Some other considerations:

  • Add a new SLT flag, say UNTRUSTED to indicate string log contents that originate either from a client request or a backend response. This is mainly to indicate that we don't know for sure whether a log formatter will need to do additional escaping/quoting.

  • Add a BOM byte (inspired by UTF), so that a VSL client can detect the byte order in a binary log file.

  • Encapsulate all of the meta-data in a "header" for binary log files, so that clients can read them without having to know the Varnish version with which the log was produced (or be forced to use the identical version of libvarnishapi).

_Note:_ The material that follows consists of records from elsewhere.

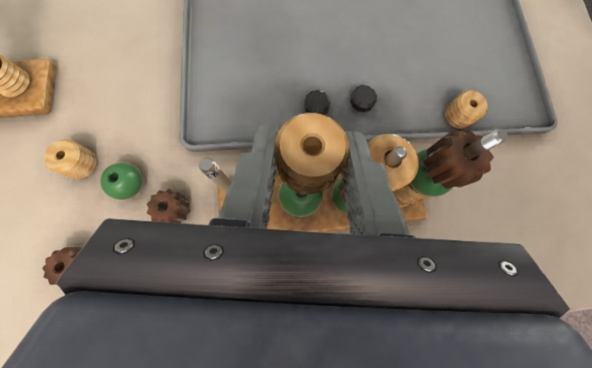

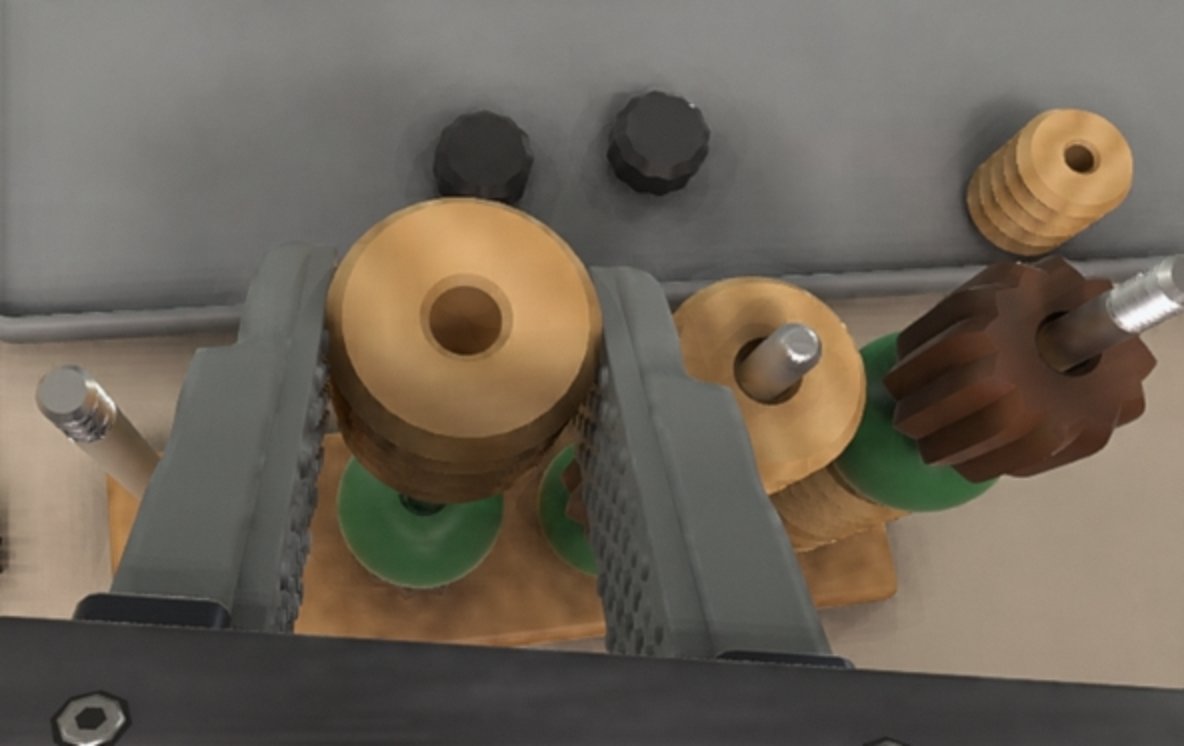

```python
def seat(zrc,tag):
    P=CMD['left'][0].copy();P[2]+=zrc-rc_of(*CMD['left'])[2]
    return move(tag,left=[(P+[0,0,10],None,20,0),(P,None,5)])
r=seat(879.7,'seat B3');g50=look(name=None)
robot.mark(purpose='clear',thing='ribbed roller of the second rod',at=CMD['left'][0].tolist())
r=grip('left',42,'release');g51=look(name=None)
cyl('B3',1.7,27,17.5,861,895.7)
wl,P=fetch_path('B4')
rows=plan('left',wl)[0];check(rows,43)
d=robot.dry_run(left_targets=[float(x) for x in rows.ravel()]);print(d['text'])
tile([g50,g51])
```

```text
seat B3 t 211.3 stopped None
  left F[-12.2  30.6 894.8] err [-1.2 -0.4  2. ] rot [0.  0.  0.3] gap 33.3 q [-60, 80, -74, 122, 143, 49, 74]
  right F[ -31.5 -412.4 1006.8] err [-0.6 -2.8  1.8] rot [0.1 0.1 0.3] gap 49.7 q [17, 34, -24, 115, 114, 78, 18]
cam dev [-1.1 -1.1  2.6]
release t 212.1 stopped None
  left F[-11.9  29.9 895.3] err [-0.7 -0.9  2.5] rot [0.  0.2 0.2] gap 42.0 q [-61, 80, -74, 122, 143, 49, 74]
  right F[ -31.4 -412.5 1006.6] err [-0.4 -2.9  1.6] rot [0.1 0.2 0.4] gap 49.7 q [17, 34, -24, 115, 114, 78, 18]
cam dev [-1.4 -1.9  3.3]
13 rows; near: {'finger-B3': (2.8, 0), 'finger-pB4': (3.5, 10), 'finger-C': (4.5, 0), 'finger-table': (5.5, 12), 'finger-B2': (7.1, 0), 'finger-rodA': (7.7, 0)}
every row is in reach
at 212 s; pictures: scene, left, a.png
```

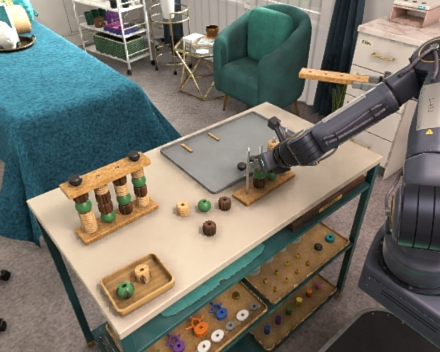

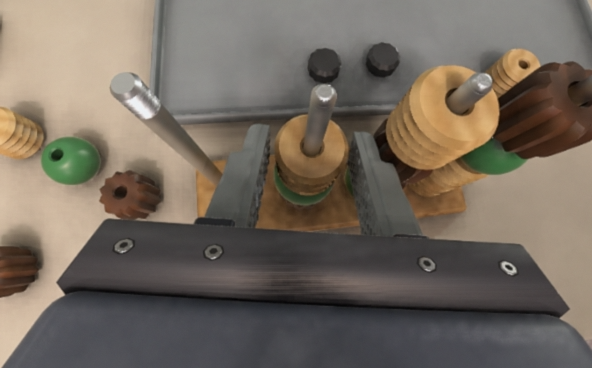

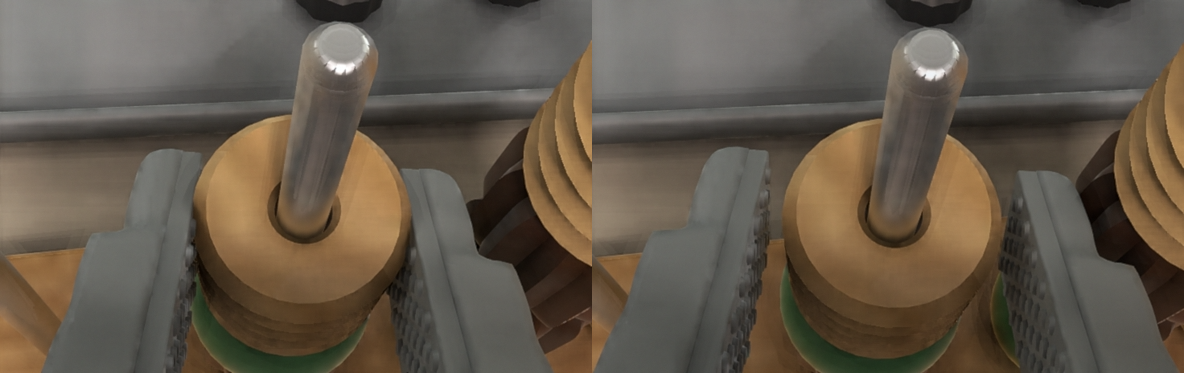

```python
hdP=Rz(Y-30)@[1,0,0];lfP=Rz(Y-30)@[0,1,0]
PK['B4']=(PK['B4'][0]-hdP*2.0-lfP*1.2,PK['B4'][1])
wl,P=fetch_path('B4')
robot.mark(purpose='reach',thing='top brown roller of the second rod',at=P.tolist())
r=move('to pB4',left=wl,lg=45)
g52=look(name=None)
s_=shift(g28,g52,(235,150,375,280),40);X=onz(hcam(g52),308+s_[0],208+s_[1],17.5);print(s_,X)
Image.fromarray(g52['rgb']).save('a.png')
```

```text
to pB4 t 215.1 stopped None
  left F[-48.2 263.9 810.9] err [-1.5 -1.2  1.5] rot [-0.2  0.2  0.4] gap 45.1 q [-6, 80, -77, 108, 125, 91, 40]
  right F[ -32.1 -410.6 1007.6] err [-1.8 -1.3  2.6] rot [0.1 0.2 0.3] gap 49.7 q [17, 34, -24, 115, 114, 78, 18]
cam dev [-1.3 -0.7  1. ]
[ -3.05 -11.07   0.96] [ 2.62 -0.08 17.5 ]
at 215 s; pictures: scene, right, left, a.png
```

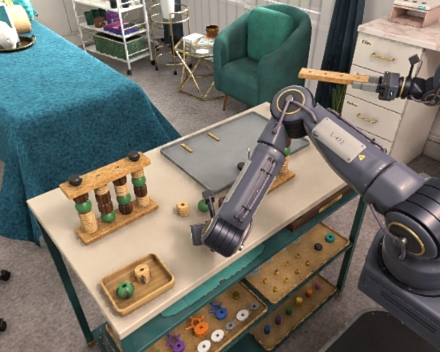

Rationales for these ideas:

  • In practice, whether to escape strings from the log is one of the hardest (most annoying) problems for formatting strings from the log for a format like JSON. Notoriously, the User-Agent header may contain double quotes, or any other manner of shlock; and many logging use cases call for extracting User-Agent. IMO it would help a lot if we can tell VSL clients whether or not we know if a string in the log payload is free of such things. If we know for certain that it is (because only varnishd produced the string), then a JSON formatter only has to enclose it in double quotes.

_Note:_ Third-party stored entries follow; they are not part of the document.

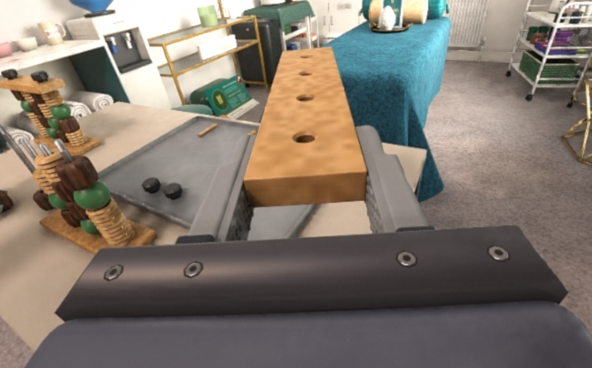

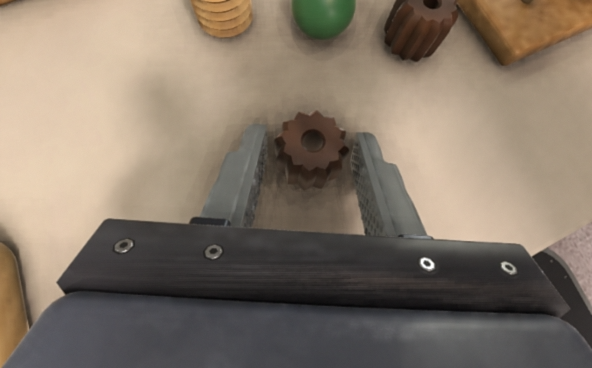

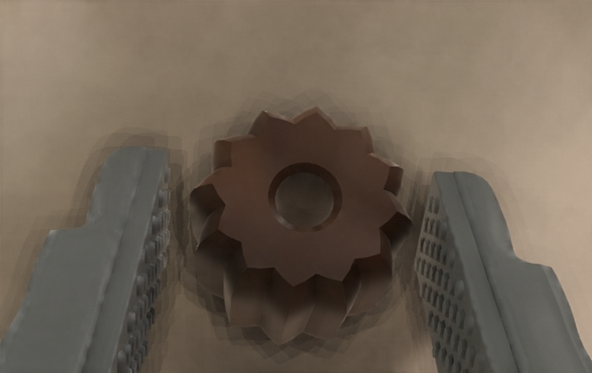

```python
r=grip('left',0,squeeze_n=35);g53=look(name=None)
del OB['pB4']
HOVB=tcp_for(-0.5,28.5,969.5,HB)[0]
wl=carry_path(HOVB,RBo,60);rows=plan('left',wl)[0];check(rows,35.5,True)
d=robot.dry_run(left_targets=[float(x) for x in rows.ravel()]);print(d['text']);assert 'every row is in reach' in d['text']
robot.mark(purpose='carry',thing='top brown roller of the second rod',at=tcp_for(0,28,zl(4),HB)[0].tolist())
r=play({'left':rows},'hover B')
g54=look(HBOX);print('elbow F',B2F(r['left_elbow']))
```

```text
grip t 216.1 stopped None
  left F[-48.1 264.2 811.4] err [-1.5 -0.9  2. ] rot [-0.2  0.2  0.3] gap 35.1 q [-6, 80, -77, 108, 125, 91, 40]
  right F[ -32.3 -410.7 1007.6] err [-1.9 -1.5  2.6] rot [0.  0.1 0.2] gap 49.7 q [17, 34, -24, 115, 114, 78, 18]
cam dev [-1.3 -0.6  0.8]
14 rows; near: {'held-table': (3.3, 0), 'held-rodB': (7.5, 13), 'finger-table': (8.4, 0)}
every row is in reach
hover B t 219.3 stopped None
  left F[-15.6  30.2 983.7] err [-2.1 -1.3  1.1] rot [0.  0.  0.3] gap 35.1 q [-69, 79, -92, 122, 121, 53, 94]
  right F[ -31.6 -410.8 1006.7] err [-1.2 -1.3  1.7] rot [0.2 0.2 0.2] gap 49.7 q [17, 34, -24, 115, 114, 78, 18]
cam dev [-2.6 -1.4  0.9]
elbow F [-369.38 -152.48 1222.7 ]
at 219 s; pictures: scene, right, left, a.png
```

  • Byte order issues are only relevant for one rather uncommon situation -- a binary log file is produced on one machine, and read on another machine, not necessarily with the same native byte order. Ordinarily, log contents are read and written on the same machine. So we keep the solution appropriately small -- varnishd writes log contents in native byte order, and a binary log file makes the byte order detectable.

  • If binary log files have a header with the meta-data, then VSL clients reading binary log files may have a great deal of independence from the Varnish and API version with which log contents were created.